XX Trauma

[Part I: Why post this now?]

These first weeks of March 2025 have been good. I’ve had a few low moments, but mostly I have felt okay, and sometimes better than just ok. It is nice to go to bed expecting to wake up in a positive frame of mind the next day. I am compelled to add, of course, that I could easily wake up feeling like shit tomorrow. But that doesn’t seem as likely to me anymore.

An interesting aspect of my depression is that when I am feeling bad, it seems like I have always felt bad in the past and I always will in the future. I know, with the rational part of my mind, that this is not true. But it feels true nonetheless.

On the other hand, when I feel better I also feel more sane, and it is difficult to remember exactly how bad things were and why those types of thoughts were so convincing. Which is a blessing, mostly.

This makes writing about my depression a little tricky. If I write while I am thoroughly depressed I have no perspective. If I write when I am feeling a little better I risk tumbling down the steps into the dark basement again. But if I wait too long, I won’t be able to reconstruct my mood and my thoughts accurately anymore.

So I am going to relate some of the worst things that have played out in my head over the years in the hopes that my recovery is more stable this time and someday soon I will not be able to remember what it was like to think things like this.

[Part II: Trauma]

I have a lot of recurring thoughts that are like “inverted fantasies”–like daydreams, but instead of winning the lottery I am jumping off the roof or throwing myself in front of a car. I replay these scenarios over and over in my mind obsessively. I know I shouldn’t but I can’t stop myself. I think it is my version of self-harm: I am too paralyzed to get a razor blade and cut, so I slash myself inside my head.

One of the worst is from a decade or so ago–I fantasized about nailing my hand to the doorframe. I would lie in bed, staring at the ceiling, feeling nothing but pain, and imagine myself with a hammer in one hand driving a nail through the other. I wanted to film myself doing this, too. It was important that other people witness my agony. At some point I began thinking that I would not have the guts to go through with this, but I thought maybe if I drilled a hole in my hand with my power drill first… This thought would occupy me for hours, over a period longer than I want to think about.

There was a period of time when T would ask me what we should have for dinner and I would immediately think “why don’t I just take a shit on a plate and eat it?” It wasn’t really the thought itself that bothered me, it was the automatic way it would pop into my head, unasked for, as if on some level I really believed that was what I deserved.

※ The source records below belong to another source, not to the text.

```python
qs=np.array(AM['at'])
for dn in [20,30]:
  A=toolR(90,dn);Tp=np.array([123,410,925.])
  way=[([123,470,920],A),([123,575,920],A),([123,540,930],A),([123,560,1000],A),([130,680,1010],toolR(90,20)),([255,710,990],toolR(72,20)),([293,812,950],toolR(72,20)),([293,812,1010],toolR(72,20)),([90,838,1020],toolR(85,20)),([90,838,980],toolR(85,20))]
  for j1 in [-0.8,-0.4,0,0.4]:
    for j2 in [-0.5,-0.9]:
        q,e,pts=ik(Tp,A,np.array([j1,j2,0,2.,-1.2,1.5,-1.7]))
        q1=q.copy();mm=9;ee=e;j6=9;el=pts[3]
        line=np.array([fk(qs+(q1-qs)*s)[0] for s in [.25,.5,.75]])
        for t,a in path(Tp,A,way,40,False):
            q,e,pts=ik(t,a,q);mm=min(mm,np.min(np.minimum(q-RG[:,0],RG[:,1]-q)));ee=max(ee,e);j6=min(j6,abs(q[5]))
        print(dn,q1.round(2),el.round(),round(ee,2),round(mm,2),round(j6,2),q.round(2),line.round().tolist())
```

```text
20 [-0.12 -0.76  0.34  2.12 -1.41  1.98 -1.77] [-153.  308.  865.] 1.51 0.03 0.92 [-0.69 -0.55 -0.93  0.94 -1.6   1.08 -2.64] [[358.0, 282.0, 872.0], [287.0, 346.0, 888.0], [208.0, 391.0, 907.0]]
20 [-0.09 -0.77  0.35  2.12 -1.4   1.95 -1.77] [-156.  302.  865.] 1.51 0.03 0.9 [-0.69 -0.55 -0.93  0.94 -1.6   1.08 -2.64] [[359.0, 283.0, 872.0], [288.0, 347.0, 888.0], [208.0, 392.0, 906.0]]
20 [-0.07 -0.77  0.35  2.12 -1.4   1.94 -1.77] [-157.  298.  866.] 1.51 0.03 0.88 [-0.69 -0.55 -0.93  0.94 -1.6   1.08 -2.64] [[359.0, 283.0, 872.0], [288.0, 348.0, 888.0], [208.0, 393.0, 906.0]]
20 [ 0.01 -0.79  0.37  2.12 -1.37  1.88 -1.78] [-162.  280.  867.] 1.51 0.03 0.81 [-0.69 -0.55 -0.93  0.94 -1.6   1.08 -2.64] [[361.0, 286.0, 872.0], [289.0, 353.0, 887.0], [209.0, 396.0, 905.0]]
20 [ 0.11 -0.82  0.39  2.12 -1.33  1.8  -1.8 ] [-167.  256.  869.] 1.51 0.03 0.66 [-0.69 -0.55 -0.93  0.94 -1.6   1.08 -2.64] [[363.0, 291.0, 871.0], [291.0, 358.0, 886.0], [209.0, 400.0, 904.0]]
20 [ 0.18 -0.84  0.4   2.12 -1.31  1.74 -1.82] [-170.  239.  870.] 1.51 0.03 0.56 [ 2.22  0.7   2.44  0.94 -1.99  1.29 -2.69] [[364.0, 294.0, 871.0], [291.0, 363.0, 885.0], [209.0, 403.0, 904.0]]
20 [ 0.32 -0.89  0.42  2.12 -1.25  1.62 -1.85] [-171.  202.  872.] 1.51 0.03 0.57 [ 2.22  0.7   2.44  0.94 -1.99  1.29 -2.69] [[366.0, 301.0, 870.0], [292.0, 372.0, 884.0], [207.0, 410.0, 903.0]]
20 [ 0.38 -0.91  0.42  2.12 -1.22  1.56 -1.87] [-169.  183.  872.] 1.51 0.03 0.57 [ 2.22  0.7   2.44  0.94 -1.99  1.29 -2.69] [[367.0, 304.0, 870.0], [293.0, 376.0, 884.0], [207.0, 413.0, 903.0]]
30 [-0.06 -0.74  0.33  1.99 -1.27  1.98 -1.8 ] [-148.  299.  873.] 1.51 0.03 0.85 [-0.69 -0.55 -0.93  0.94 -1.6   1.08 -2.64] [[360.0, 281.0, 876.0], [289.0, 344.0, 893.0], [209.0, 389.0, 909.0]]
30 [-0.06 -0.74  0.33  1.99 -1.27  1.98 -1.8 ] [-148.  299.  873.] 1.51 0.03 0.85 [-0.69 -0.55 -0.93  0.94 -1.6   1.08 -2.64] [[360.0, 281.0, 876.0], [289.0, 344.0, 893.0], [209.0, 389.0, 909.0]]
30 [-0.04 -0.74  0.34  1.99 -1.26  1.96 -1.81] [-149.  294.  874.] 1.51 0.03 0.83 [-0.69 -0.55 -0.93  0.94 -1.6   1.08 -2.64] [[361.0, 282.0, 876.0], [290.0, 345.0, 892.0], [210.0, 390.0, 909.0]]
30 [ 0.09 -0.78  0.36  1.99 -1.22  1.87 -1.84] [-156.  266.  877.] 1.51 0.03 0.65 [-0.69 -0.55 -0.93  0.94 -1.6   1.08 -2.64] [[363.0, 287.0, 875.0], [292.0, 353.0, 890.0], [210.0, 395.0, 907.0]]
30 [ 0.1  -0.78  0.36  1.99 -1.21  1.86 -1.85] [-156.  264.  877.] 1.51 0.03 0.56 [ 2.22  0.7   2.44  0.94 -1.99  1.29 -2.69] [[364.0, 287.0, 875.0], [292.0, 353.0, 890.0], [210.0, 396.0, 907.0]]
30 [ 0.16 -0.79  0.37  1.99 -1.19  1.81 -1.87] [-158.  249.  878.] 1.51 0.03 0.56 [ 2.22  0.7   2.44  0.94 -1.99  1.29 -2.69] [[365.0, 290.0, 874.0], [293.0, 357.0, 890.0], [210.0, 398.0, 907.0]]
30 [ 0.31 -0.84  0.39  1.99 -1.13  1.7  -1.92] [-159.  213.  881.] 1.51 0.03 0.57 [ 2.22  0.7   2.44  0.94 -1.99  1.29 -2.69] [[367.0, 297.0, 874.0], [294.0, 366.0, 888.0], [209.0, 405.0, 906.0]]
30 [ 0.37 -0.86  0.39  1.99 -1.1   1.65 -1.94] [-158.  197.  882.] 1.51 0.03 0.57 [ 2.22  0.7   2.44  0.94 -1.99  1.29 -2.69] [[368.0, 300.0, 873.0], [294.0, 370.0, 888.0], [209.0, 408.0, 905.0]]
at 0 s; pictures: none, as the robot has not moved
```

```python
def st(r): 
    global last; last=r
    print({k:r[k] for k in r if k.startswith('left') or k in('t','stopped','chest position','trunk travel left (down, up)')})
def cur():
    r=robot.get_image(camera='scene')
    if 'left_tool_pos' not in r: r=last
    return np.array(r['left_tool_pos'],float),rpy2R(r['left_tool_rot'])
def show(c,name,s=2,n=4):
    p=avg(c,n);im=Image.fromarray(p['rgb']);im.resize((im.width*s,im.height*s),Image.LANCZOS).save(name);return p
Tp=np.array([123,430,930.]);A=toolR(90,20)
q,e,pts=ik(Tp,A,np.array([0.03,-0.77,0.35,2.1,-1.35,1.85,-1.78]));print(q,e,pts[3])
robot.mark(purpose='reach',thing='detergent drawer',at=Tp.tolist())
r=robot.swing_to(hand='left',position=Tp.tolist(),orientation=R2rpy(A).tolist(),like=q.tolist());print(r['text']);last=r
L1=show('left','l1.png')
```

I used to imagine tying tourniquets around my thighs and cutting off all the circulation to my legs. Eventually the flesh would die and have to be chopped off, and I would be in a wheelchair. Then I would be free from the weight of my responsibilities and other people’s expectations. Which mostly existed only in my head.

I think the self-mutilation fantasies are more damaging than the suicide rehearsals. With suicidal thoughts there is at least some element of kindness, of release, of freedom from pain. Thoughts of self-mutilation are just self-loathing visualized.

I often wonder if thoughts like this, and the virulent feelings of hate that accompany them, have traumatized me. That some of what I feel is akin to what is experienced by victims of abuse.

But what do you do when the person who has abused you is yourself?